The exhibition thus presents more than a hundred design objects, essentially from the Centre Pompidou collection. Characterised by a strong cultural dialogue between China and France, the exhibition brings together and for the first time also places Centre Pompidou works in resonance with those of contemporary Chinese designers, some of which were produced specifically for the exhibition.

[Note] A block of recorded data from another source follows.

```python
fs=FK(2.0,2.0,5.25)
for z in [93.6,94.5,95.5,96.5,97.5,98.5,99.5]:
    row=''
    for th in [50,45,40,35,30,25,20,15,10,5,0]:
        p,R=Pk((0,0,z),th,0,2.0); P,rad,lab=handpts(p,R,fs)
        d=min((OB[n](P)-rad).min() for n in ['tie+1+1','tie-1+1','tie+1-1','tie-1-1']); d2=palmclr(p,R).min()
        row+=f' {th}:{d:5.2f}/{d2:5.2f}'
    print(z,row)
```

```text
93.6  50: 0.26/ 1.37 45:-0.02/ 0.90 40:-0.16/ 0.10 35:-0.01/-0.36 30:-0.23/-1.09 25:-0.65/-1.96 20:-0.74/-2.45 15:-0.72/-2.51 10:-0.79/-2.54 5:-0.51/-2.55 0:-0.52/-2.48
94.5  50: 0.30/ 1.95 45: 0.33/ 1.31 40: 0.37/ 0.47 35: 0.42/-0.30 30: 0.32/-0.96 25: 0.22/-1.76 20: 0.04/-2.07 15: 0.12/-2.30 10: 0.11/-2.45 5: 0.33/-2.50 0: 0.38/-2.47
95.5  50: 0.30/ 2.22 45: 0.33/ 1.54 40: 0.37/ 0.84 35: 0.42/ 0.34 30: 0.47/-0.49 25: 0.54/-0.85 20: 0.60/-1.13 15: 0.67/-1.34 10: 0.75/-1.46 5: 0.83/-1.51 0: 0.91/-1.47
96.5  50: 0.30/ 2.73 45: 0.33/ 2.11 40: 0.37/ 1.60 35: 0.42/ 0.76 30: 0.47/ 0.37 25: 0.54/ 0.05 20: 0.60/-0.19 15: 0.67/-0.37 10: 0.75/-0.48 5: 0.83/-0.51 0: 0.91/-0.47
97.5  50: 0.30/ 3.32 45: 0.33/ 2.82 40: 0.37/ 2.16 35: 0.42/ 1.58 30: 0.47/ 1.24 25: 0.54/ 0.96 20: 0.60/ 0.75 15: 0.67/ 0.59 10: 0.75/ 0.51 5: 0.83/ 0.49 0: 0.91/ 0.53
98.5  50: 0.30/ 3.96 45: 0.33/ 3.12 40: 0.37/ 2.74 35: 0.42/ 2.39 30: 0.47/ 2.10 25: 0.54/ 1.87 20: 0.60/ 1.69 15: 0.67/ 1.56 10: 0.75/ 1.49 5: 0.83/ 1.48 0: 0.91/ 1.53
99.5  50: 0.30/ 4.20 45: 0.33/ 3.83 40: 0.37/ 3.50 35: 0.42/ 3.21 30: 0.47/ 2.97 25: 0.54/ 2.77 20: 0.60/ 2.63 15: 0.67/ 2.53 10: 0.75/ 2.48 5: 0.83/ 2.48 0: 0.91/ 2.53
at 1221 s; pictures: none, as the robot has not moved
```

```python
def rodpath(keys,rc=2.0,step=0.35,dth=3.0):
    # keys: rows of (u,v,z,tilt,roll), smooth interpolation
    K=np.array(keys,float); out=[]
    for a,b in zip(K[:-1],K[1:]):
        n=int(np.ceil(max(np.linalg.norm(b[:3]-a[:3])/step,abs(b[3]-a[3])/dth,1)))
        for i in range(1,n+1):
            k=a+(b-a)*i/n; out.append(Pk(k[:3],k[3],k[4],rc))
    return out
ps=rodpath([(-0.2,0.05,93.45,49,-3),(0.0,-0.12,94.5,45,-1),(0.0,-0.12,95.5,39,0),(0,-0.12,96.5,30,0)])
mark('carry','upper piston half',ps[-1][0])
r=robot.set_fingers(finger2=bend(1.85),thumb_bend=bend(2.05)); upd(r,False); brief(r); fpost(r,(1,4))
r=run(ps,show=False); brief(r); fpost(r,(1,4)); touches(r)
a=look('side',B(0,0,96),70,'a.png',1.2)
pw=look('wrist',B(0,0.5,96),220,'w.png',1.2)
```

The concept of adornment is situated at the intersection between art and craft and the digital technologies that are questioned by all these creators, between tradition and modernity. Ranging from the representation of natural forms to the recreation of biological growth processes using digital tools, “Design and the Wondrous” recounts a history of design, between the vegetal and the ornamental, which questions the metamorphic dimension of adornment, whose role is explored in terms of morphogenesis in which the object never ceases to be transformed through a dynamic of evolving forms. Traditional manufacturing techniques are currently being hybridized with digital tools that give rise to new aesthetic and industrial issues. The ornamental complexity of design objects is now made possible thanks to new simulation software and digitally controlled machines that enable the recreation of nature’s growth generating processes. Nature’s generative dimension has endowed adornment with a new structural role in all of these creations.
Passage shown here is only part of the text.